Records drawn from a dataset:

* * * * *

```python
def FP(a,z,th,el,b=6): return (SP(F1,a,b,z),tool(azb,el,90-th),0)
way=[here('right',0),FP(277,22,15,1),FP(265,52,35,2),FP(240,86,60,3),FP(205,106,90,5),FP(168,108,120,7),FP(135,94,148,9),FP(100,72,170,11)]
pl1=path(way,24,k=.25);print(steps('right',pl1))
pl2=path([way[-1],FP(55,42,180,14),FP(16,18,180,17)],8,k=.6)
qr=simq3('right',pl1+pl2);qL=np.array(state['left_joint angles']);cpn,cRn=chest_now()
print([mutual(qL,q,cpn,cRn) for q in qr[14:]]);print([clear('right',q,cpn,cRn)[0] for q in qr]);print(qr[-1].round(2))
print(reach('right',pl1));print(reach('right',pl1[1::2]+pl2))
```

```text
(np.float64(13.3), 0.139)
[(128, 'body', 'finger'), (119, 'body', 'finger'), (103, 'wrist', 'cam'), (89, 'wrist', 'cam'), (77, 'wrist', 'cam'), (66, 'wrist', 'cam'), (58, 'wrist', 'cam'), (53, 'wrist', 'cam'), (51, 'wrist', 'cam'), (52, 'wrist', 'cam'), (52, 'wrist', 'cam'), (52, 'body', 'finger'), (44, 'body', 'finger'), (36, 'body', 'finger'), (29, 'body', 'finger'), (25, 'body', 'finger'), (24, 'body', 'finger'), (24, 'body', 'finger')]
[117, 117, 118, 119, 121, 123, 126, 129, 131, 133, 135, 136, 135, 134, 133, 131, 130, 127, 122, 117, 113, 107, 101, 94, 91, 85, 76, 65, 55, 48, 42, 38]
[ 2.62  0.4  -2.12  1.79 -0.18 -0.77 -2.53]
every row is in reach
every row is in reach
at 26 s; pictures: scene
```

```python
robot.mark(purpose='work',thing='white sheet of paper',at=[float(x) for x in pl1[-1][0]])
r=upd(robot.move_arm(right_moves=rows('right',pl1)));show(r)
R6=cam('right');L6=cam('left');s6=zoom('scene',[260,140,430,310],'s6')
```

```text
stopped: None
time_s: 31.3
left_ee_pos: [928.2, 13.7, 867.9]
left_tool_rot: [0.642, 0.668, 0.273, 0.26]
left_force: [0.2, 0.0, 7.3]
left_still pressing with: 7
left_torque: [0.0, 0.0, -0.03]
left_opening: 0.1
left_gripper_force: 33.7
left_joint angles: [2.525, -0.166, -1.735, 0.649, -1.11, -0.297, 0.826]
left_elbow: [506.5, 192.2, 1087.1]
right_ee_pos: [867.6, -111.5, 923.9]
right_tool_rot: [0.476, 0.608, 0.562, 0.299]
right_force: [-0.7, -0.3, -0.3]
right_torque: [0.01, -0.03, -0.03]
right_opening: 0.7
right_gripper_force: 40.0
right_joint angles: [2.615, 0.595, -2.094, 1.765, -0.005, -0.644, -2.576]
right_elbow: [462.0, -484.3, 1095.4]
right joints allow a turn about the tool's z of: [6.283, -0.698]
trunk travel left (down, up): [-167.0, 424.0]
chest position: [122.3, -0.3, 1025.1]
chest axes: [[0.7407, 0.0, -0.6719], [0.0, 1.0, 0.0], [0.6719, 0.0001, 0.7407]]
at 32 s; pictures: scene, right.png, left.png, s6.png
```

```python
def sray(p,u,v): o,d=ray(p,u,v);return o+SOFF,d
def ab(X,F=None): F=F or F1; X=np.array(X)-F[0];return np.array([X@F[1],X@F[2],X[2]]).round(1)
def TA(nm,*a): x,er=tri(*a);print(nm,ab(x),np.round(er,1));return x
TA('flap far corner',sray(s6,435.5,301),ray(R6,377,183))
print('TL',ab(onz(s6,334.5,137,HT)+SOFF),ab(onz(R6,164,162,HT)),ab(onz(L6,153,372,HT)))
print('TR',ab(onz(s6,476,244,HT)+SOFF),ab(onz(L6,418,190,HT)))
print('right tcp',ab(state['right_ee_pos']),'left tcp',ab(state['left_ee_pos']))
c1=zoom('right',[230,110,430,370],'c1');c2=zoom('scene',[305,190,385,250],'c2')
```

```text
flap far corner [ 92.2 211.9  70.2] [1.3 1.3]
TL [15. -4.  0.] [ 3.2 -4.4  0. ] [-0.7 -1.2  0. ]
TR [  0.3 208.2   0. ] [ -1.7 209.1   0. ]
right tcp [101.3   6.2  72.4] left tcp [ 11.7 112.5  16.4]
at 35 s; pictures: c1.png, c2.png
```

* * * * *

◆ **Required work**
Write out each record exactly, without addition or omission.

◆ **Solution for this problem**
```python
def FP(a,z,th,el,b=6): return (SP(F1,a,b,z),tool(azb,el,90-th),0)
way=[here('right',0),FP(277,22,15,1),FP(265,52,35,2),FP(240,86,60,3),FP(205,106,90,5),FP(168,108,120,7),FP(135,94,148,9),FP(100,72,170,11)]
pl1=path(way,24,k=.25);print(steps('right',pl1))
pl2=path([way[-1],FP(55,42,180,14),FP(16,18,180,17)],8,k=.6)
qr=simq3('right',pl1+pl2);qL=np.array(state['left_joint angles']);cpn,cRn=chest_now()
print([mutual(qL,q,cpn,cRn) for q in qr[14:]]);print([clear('right',q,cpn,cRn)[0] for q in qr]);print(qr[-1].round(2))
print(reach('right',pl1));print(reach('right',pl1[1::2]+pl2))
```

```text
(np.float64(13.3), 0.139)
[(128, 'body', 'finger'), (119, 'body', 'finger'), (103, 'wrist', 'cam'), (89, 'wrist', 'cam'), (77, 'wrist', 'cam'), (66, 'wrist', 'cam'), (58, 'wrist', 'cam'), (53, 'wrist', 'cam'), (51, 'wrist', 'cam'), (52, 'wrist', 'cam'), (52, 'wrist', 'cam'), (52, 'body', 'finger'), (44, 'body', 'finger'), (36, 'body', 'finger'), (29, 'body', 'finger'), (25, 'body', 'finger'), (24, 'body', 'finger'), (24, 'body', 'finger')]
[117, 117, 118, 119, 121, 123, 126, 129, 131, 133, 135, 136, 135, 134, 133, 131, 130, 127, 122, 117, 113, 107, 101, 94, 91, 85, 76, 65, 55, 48, 42, 38]
[ 2.62  0.4  -2.12  1.79 -0.18 -0.77 -2.53]
every row is in reach
every row is in reach
at 26 s; pictures: scene
```

```python
robot.mark(purpose='work',thing='white sheet of paper',at=[float(x) for x in pl1[-1][0]])
r=upd(robot.move_arm(right_moves=rows('right',pl1)));show(r)
R6=cam('right');L6=cam('left');s6=zoom('scene',[260,140,430,310],'s6')
```

```text
stopped: None
time_s: 31.3
left_ee_pos: [928.2, 13.7, 867.9]
left_tool_rot: [0.642, 0.668, 0.273, 0.26]
left_force: [0.2, 0.0, 7.3]
left_still pressing with: 7
left_torque: [0.0, 0.0, -0.03]
left_opening: 0.1
left_gripper_force: 33.7
left_joint angles: [2.525, -0.166, -1.735, 0.649, -1.11, -0.297, 0.826]
left_elbow: [506.5, 192.2, 1087.1]
right_ee_pos: [867.6, -111.5, 923.9]
right_tool_rot: [0.476, 0.608, 0.562, 0.299]
right_force: [-0.7, -0.3, -0.3]
right_torque: [0.01, -0.03, -0.03]
right_opening: 0.7
right_gripper_force: 40.0
right_joint angles: [2.615, 0.595, -2.094, 1.765, -0.005, -0.644, -2.576]
right_elbow: [462.0, -484.3, 1095.4]
right joints allow a turn about the tool's z of: [6.283, -0.698]
trunk travel left (down, up): [-167.0, 424.0]
chest position: [122.3, -0.3, 1025.1]
chest axes: [[0.7407, 0.0, -0.6719], [0.0, 1.0, 0.0], [0.6719, 0.0001, 0.7407]]
at 32 s; pictures: scene, right.png, left.png, s6.png
```

```python
def sray(p,u,v): o,d=ray(p,u,v);return o+SOFF,d
def ab(X,F=None): F=F or F1; X=np.array(X)-F[0];return np.array([X@F[1],X@F[2],X[2]]).round(1)
def TA(nm,*a): x,er=tri(*a);print(nm,ab(x),np.round(er,1));return x
TA('flap far corner',sray(s6,435.5,301),ray(R6,377,183))
print('TL',ab(onz(s6,334.5,137,HT)+SOFF),ab(onz(R6,164,162,HT)),ab(onz(L6,153,372,HT)))
print('TR',ab(onz(s6,476,244,HT)+SOFF),ab(onz(L6,418,190,HT)))
print('right tcp',ab(state['right_ee_pos']),'left tcp',ab(state['left_ee_pos']))
c1=zoom('right',[230,110,430,370],'c1');c2=zoom('scene',[305,190,385,250],'c2')
```

```text
flap far corner [ 92.2 211.9  70.2] [1.3 1.3]
TL [15. -4.  0.] [ 3.2 -4.4  0. ] [-0.7 -1.2  0. ]
TR [  0.3 208.2   0. ] [ -1.7 209.1   0. ]
right tcp [101.3   6.2  72.4] left tcp [ 11.7 112.5  16.4]
at 35 s; pictures: c1.png, c2.png
```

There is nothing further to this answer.